Tell me about your experience at Sundance with True Love.

NANCY SAVOCA: It was pretty amazing but I wasn't there. I wasn't even there.

We finished editing the movie in late 1988. John Sayles said there was a festival we should look into, called the United States Film Festival in Park City. We did a temp mix on the soundtrack and sent it in and we got accepted.

The festival was the last week of January and my due date was the 27th of January, so I wasn't going to go. So one of the producers went, with my lawyer and the music supervisor.
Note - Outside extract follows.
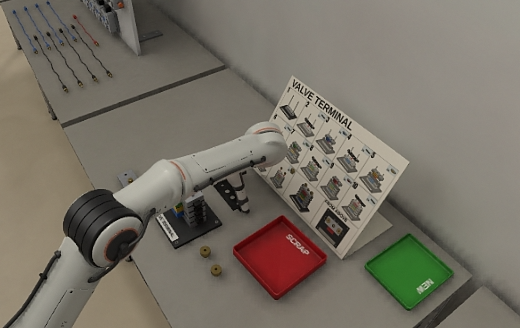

I was at home and I started going into labor one evening. And the phone rings while I'm in labor. My husband picks it up and then he says, "Oh my God. Oh my God. I'll put Nancy on, but I'm not sure she can breath."

So I take the phone and say, "What?" And everyone was screaming. It sounded like Beatlemania or something. Everyone was screaming. And someone was saying, "We won! We won!" And I said, "What?" And they said, "The film won!"

But I really didn't understand what had happened, because nobody could talk really, and also because I was hugging the wall and breathing. And so I said, "I have to hang up because this kid's going to be born." I hung up the phone and we went to the hospital.

The next morning the baby was born. And the midwife said to me, "What happened to that little movie you were working on when you were pregnant?" And I turned to Rich and said, "Did we win something last night?"

We came home with my son a day later, and my house looked like a funeral. Everybody sent flowers. It was a small apartment and there were flowers everywhere. Disney sent a t-shirt for the baby that said, "My Mom is the world's greatest director." Every single major studio was acknowledging the award and the baby.

I was flabbergasted because independent film, before that night, at Sundance, a new wave began for independent film. It was born in a different way that night. I didn't happen to be there, but I was a part of it. And that particular year, they changed the name from the US Film Festival to the Sundance Film Festival.

I have a poster that says "True Love: Winner of the United States Film Festival," because MGM didn't realize that they had changed the name. And that was the year that all the studio executives showed up. There had been rumblings; the year before a lot of great movies were there and they were saying, "Oh, I guess something's happening at Sundance, so we have to go." And that was the year that they all went.